You made me go through without looking back. I wonder how many times my eyes got stuck when I turned and looked once more. Even though I know he won't look, he still has hope and expectations. Your absence became mingled with my absence. Your existence is endowed with my longings, entangled in my pleasant dreams.
He was a living creature addressed to those who were
Your life is running out, wake up, O human!
You were not there, yesterday and today.
I'm alone and time passes without you.
Nobody can see how it is like time traveling.
How quietly the roads walk, without looking back.
Am I tired, or is it time?
Or are they inexhaustible roads?
I get tired, I crouch in a corner all the time.
Roads get tired, it seems like it ends up without you.
What about time?
What do you think, when time gets tired, does it sit at a bend,
Does it get squeezed into a nook corner.
I am stuck in a corner, with the complacency of fatigue.
It's like I'm stuck between the gears of a wheel.
Is it my fate, to be without you.
Is it my fate, to be surrounded by nightmares.
Is it my destiny? To live without any intervention.
Is it the last moment of my life that must be exhausted without you?
My only being without you is the way I go
Longing has found its time to melt
I can't reach my rose, my gasoline is faded
Your life is running out, wake up, O human!

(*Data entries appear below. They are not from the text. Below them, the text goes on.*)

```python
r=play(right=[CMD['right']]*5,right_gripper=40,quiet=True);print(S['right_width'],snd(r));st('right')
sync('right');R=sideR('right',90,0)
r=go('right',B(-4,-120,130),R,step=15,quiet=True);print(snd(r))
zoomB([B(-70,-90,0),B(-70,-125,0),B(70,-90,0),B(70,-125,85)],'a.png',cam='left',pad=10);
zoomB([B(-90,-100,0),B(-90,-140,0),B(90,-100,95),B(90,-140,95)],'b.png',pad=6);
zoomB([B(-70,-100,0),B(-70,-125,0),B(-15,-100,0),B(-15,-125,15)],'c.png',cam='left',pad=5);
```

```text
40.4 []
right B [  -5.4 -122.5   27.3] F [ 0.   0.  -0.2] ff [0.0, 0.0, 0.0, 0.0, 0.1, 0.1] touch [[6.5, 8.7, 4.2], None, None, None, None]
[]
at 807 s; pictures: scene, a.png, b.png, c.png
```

I saw it when I thought I was getting too close, how far it was, its inaccessibility. Your shadows roamed my senses even when you were by my side. Although I took the guidance of all the means of access I knew, with pleading eyes, the roads leading to you hid themselves in a place I did not know beyond my senses and touches. I have announced to all living and inanimate beings my cries and fires, I could not make you hear my sighs, look at me again, but in vain .. I experienced the shyness of drawing you in me, with the smell of my untouched poems by rolling reproach.

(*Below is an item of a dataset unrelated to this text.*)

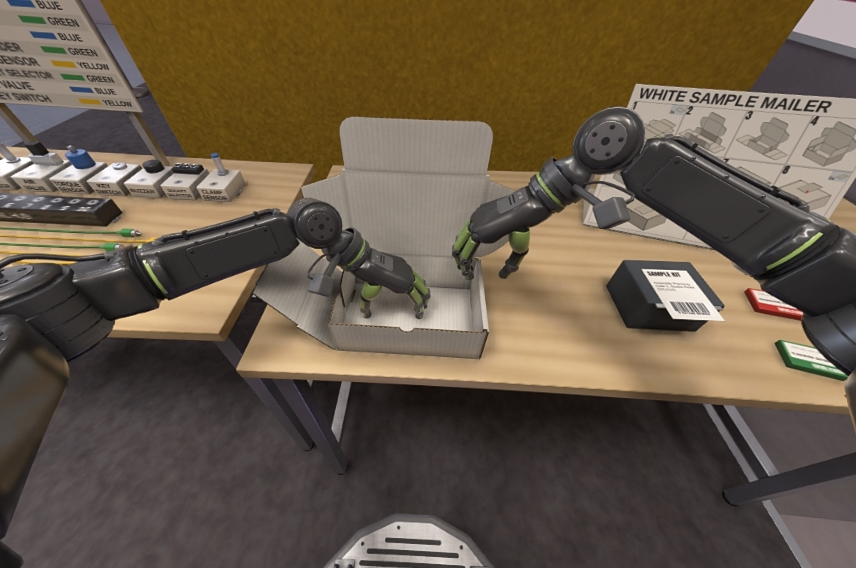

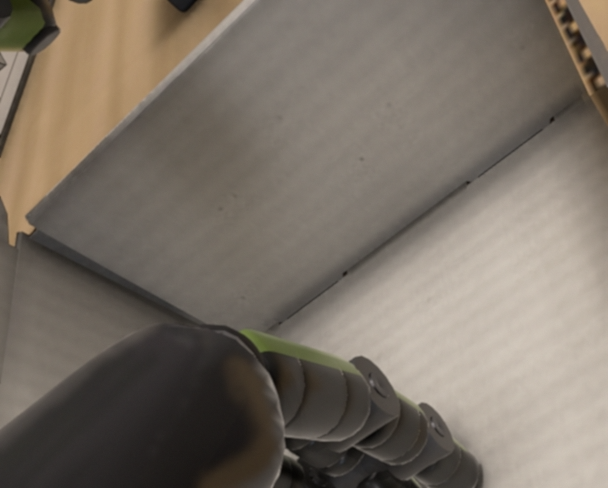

How could I understand that there is a world that has not yet been demarcated, with these shallow perceptions. I do not know how many thousand times I have tried to understand you, your world, which started with hope and ended in despair. With my own questions and answers. I kept looking for a light to come from you - wherever you left a mark - assuming it would be. I tried to enter your world without knowing you, wondering if I didn't know the way.
From time to time I was encouraged and extended my hands to reach out, my hands remained empty with your departures. My hands could not stand my hands, ran away, embarrassed, hid in other spaces, hoping to perish. The roads you traveled, the ones you touched, everything that happened from you became close without you realizing it. As I got closer, I was afraid of the strangeness of intimacy with the sails opening to the dreams of losing.
I wanted to feel the poetry of his smile in his gaze, even though I could not see his staring eyes. I tried to draw the picture of those looks, I wanted to hold on to the moment, yesterday and tomorrow in order to perpetuate - to catch the timelessness - knowing that I cannot hold on. I made an intention reader to express your thoughts. I have always tried to be friends with hope, turning my back on the ‘despair that often knocks on my door. I know you are in my hopes even though you may be a little deeper but you are there.
I asked everything about love for written-unwritten poems, novels, I kept asking why. They said that there was no answer to be given - each letter written with heartache - through the tired old pages. They whispered from the depths of the past that patience is the companion of the soul, that I have to hold on to it. I hold on to the patience not to lose my way that I could not find.
I call out from very close to make my voice heard from far away. I realized that I was memorizing the color of your voice, I read the words love from your voice. It didn't happen. I realized that I was in love with the source of the sound, not the sound. My voice was muted.